There are at least 3 suited cards on the board. Maybe 4, maybe 5.
We have to list them all.

- 3 suited cards on board (no Ace):
You hold 2. There are 7 non-Ace cards left.
Therefore, there are 7 kinds of A-high flush out there.
Total possibility of hole cards = 1225

In a field of 9 opponent, none of them has A-high flush: (1-7/1225)^9 = 0.9497
Therefore, chance of bumping into A-high flush = 1-0.9497 = 0.0503 (1 in 20)

To summarize: (3/4/5 flush cards on board)
9 opponents: 1 in 20/23/28
7 opponents: 1 in 25/30/35 <-- This is what happened to me!
5 opponents: 1 in 35/41/49
3 opponents: 1 in 59/68/82
1 opponent: 1 in 175/204/245

Case Q-High: Queen-high flush runs into King-high flush or above

- 3 suited cards on board (no Ace or King, if there is any then go back to above example)
You hold 2. There are 7 A-high flush, 6 K-high flush:

1-((1-13/1225)^9 = 0.0916 (1 in 11)

To summarize: (3/4/5 flush cards on board)
9 opponents: 1 in 11/13/16
7 opponents: 1 in 14/16/20
5 opponents: 1 in 19/23/28
3 opponents: 1 in 32/37/46
1 opponent: 1 in 94/111/136

Case J-High: Jack-high flush runs into Queen-high flush or above

- 3 suited cards on board (no Ace, King or Queen.
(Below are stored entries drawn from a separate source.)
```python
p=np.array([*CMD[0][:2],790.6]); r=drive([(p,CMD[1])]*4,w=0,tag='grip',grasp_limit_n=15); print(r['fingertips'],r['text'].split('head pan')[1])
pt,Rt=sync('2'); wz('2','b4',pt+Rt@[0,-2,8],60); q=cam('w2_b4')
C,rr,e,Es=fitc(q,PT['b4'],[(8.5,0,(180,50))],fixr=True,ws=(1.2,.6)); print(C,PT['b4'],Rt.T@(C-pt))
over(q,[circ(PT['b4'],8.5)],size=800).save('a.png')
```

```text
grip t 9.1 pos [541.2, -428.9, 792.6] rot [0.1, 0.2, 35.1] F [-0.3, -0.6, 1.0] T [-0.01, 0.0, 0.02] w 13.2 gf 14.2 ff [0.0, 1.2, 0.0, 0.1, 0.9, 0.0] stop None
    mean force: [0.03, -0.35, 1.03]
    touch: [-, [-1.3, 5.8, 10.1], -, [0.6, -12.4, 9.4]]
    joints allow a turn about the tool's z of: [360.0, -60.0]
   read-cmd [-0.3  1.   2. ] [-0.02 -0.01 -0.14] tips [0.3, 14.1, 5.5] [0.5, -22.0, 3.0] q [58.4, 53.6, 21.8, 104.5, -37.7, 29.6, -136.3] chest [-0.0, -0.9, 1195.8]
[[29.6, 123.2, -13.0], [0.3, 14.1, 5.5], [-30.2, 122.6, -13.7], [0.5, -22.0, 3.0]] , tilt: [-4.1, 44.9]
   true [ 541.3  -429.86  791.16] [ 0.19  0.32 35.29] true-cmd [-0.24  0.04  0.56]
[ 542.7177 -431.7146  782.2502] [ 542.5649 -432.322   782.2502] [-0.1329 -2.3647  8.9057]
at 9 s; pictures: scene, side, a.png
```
If there is any go back to above example)
You hold 2. There are 7 A-high flush, 6 K-high flush, 5 Q-high flush:

1-((1-18/1225)^9 = 0.124 (1 in 8.0)

To summarize: (3/4/5 flush cards on board)
9 opponents: 1 in 8.0/9.5/12
7 opponents: 1 in 10/12/15
5 opponents: 1 in 14/17/21
3 opponents: 1 in 23/28/34
1 opponent: 1 in 68/82/102

Case T-high: Ten-high flush runs into Jack-high flush or above

Note: Still, if there is one of A,K,Q or J on board, go back to the previous case. If there are two, go back two levels, etc.
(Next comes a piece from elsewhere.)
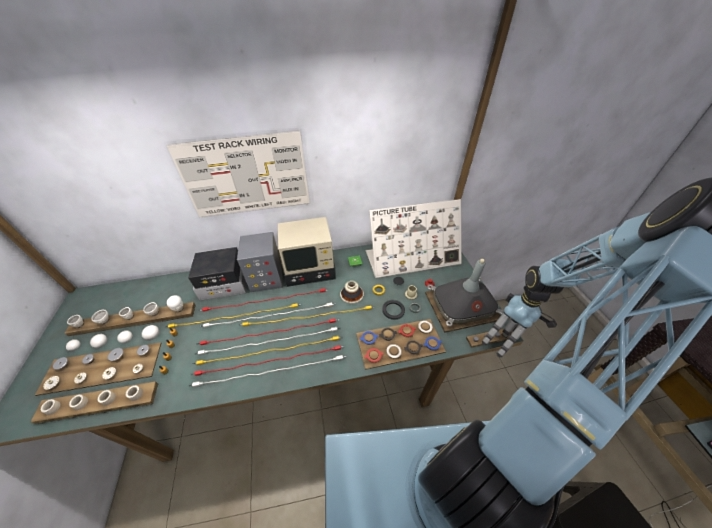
To summarize: (assume 3 flush cards on board)
9 opponents: 1 in 6.6
7 opponents: 1 in 8.4
5 opponents: 1 in 12
3 opponents: 1 in 19
1 opponent: 1 in 56

Case 9-high: 9-high flush runs into Ten-high flush or above

To summarize: (assume 3 flush cards on board)
9 opponents: 1 in 5.9
7 opponents: 1 in 7.4
5 opponents: 1 in 10
3 opponents: 1 in 17
1 opponent: 1 in 49

As you can see, your chance of being a flush underdog becomes quite significant when your own flush isn't very good, while against a large table. If you have an 8-high flush, chances are that about 1 in 8 times you are entitled to lose all your chips.
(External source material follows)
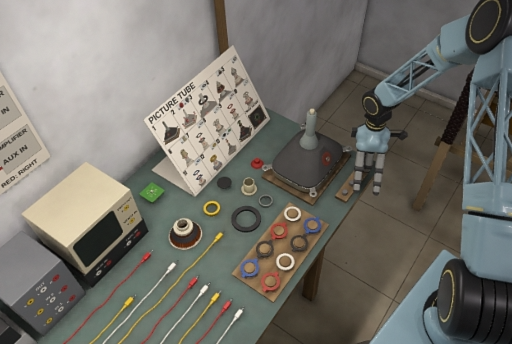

A few days earlier, in one of our 4-player home games, a guy had 56 flush. There were 2 over-cards on board (so he has an equivalent 8-high flush). His chance of doom was 1-((1-27/1225)^3, about 1 in 15. Indeed, he ran into an K-high flush and lost his third buy-in!

hey thanks for running the numbers on this i always wonder about odds like this but im numerically chalenged (I'm an english major)

This happened to me just now. Should have just checked the river.